- Interactive map of the Baoneng Shenyang Global Financial Center 沈阳宝能环球金融中心 area

General information
- Status: Under Construction (Tower 1) Topped-out (Tower 2)
- Location: Shenyang, Liaoning, China
- Coordinates: 41°46′44″N 123°26′05″E﻿ / ﻿41.7790°N 123.4348°E
- Construction started: 2014
- Estimated completion: 2027
- Owner: Baoneng Group

Height
- Height: 388 m (1,273 ft) 328 m / 1,076 ft (Tower 2) 200 m / 656 ft (Towers 3 to 7)

Technical details
- Floor count: 75 (Tower 1) 80 (Tower 2) 56 (Towers 3 to 7)

Design and construction
- Architecture firm: Atkins
- Structural engineer: RBS, Shenzhen General Institute
- Main contractor: China Construction Third Engineering Bureau Corp.

References

= Baoneng Shenyang Global Financial Center =

Building in Shenyang, China

Baoneng Shenyang Global Financial Center (沈阳宝能环球金融中心 (Shěnyáng Bǎonéng Huánqiú Jīnróng Zhōngxīn)) is an under construction high-rise development located in Shenyang, Liaoning, China.

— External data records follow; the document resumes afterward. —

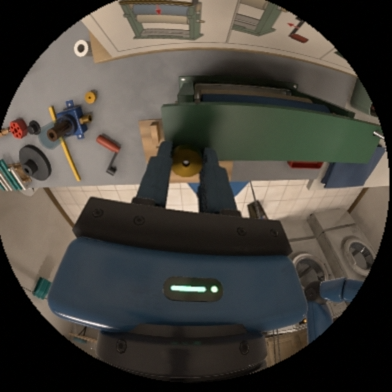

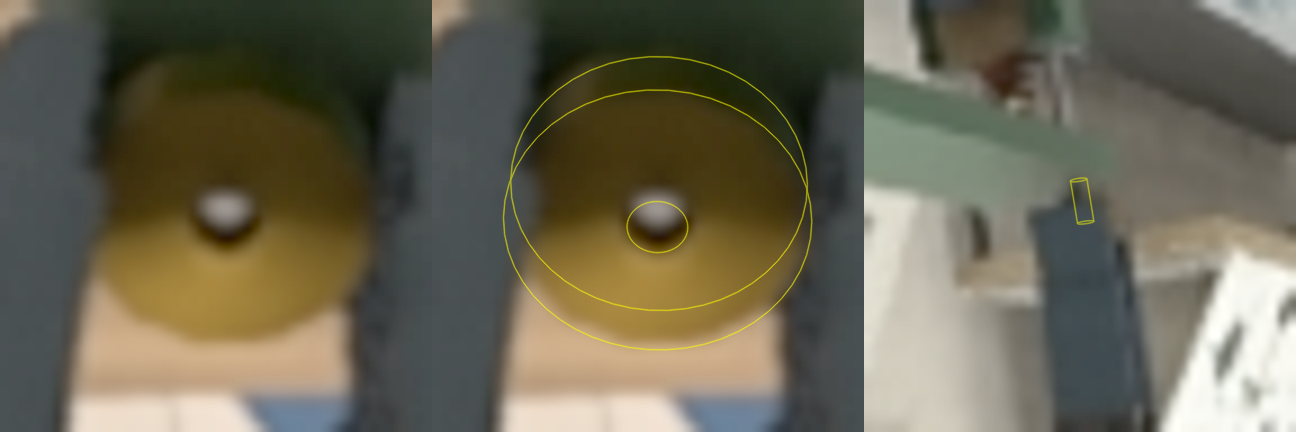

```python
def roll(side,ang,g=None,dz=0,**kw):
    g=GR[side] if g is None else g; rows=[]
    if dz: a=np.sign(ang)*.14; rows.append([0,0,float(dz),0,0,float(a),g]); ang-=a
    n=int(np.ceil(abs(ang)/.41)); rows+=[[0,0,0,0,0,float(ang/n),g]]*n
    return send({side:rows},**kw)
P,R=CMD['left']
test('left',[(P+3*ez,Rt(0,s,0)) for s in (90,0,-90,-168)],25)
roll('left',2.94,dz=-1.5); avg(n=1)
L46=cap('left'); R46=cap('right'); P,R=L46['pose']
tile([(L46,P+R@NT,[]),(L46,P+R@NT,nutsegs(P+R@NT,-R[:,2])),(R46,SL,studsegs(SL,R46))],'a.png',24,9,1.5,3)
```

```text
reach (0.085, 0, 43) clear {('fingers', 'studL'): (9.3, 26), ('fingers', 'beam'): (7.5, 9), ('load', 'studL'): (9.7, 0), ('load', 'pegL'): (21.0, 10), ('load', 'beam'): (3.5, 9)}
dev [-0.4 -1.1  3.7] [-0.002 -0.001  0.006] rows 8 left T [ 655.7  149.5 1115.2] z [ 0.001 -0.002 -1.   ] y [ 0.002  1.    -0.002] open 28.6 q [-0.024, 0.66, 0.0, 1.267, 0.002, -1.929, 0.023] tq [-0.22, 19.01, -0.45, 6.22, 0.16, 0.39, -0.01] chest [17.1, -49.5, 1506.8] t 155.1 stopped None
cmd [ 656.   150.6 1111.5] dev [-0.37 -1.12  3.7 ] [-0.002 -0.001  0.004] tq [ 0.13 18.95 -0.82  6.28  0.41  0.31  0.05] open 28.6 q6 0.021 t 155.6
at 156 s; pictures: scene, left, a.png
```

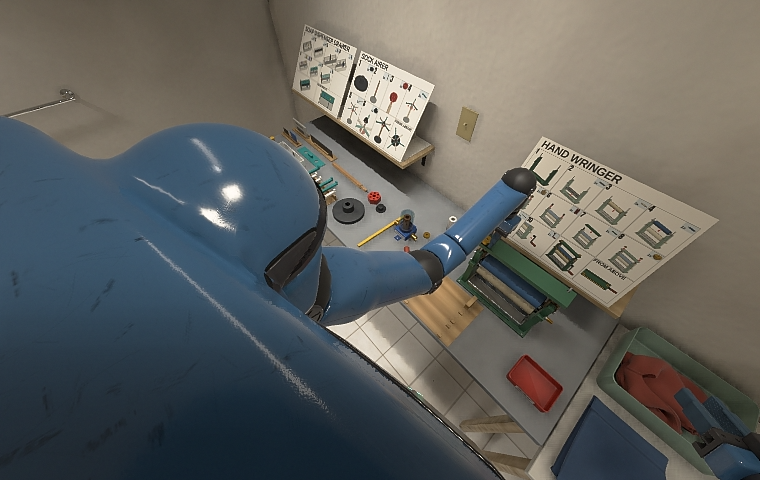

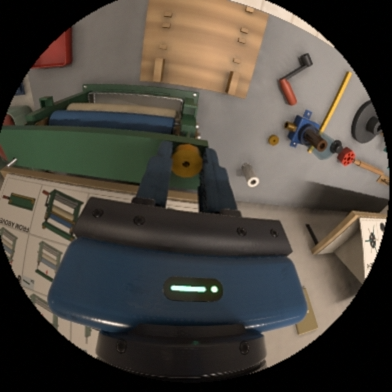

It consists of seven total buildings, with two being office buildings and the other five serving as apartment buildings. Although the residential towers were completed in 2018, the two office towers remain unfinished. Global Financial Center Tower 2, the 328-meter tower, is topped out at its full height and has been on-hold since 2022, but construction was resumed in December 2025 and will finish by 2027. The tallest building, the Global Financial Center Tower 1 is the building that has had the most difficulties out of the entire development. Originally planned to rise 568 m, construction reached nine floors, but was put on hold. Due to a ban in China on the construction of buildings over 500 meters (1,641 feet), the 568-meter design was abandoned and subsequently reduced in height to various heights before being scrapped entirely and completely redesigned. The redesigned Tower 1 is now expected to be 388 m tall and its construction will finish in 2027.